In the first scenario, covering over a year and a half of data, the comparison between the SWOT WSE variations and variations in water levels recorded by telemetric gauges showed a consistent performance, with an MAE of 35 cm and an RMSE of 73 cm after outlier removal, based on subsequent cycles of SWOT passes. These results indicate a moderate correlation and reliability of the satellite data, reinforcing its viability as a complementary alternative for continuous monitoring of river water levels.
In the second scenario, focused on the 2024 extreme event, we assessed windows before and after the flood’s onset. Before the event, the SWOT data showed an MAE of 18 cm and an RMSE of 23 cm relative to the telemetric gauges. After the onset of the flood, these values shifted to 26 cm (mean absolute error) and 34 cm (root mean squared error). Despite the degradation of metrics during the flood peak, the overall errors remained moderate, supporting the robustness of SWOT in critical scenarios.

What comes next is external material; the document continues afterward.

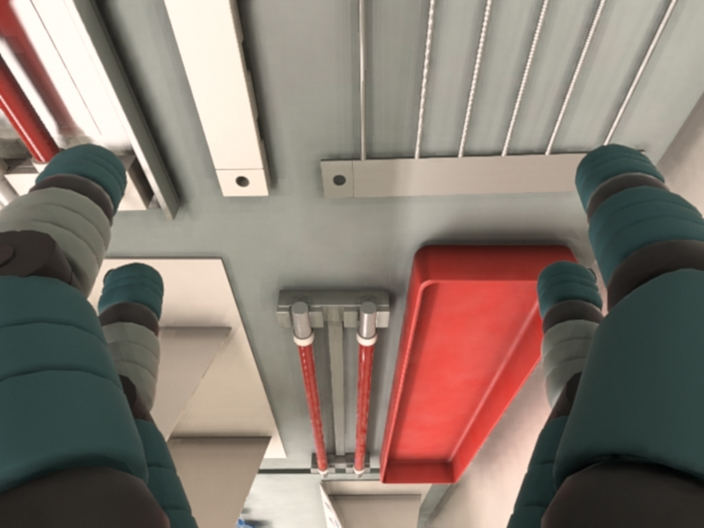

During the flood period, 36 telemetric gauges located at sites with valid SWOT nodes experienced data acquisition failures in the timeframe window proposed. SWOT was able to record WSE data in these areas, highlighting its relevance as an operational tool when conventional systems fail.

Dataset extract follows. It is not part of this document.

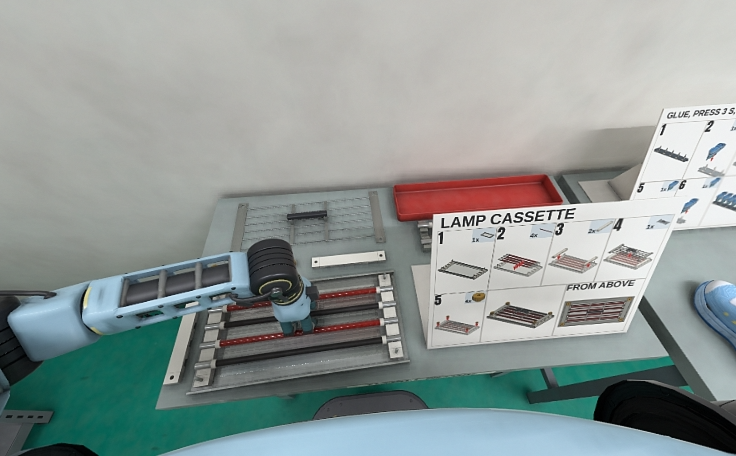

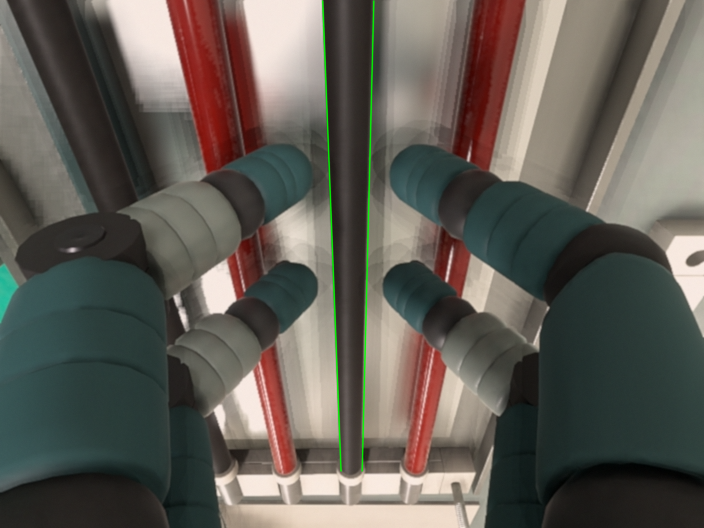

Given the increase in extreme hydrometeorological events, such as those observed in 2024, the use of remote-sensing systems like SWOT becomes essential to enhance the coverage, redundancy, and reliability of hydrological monitoring. The vector node product is only one of several possibilities provided by the mission. Other products, such as the pixel cloud and flood masks, combined with variables from SWOT, including flooded area and discharge estimates, should be explored in future studies to enhance our understanding and response to extreme events.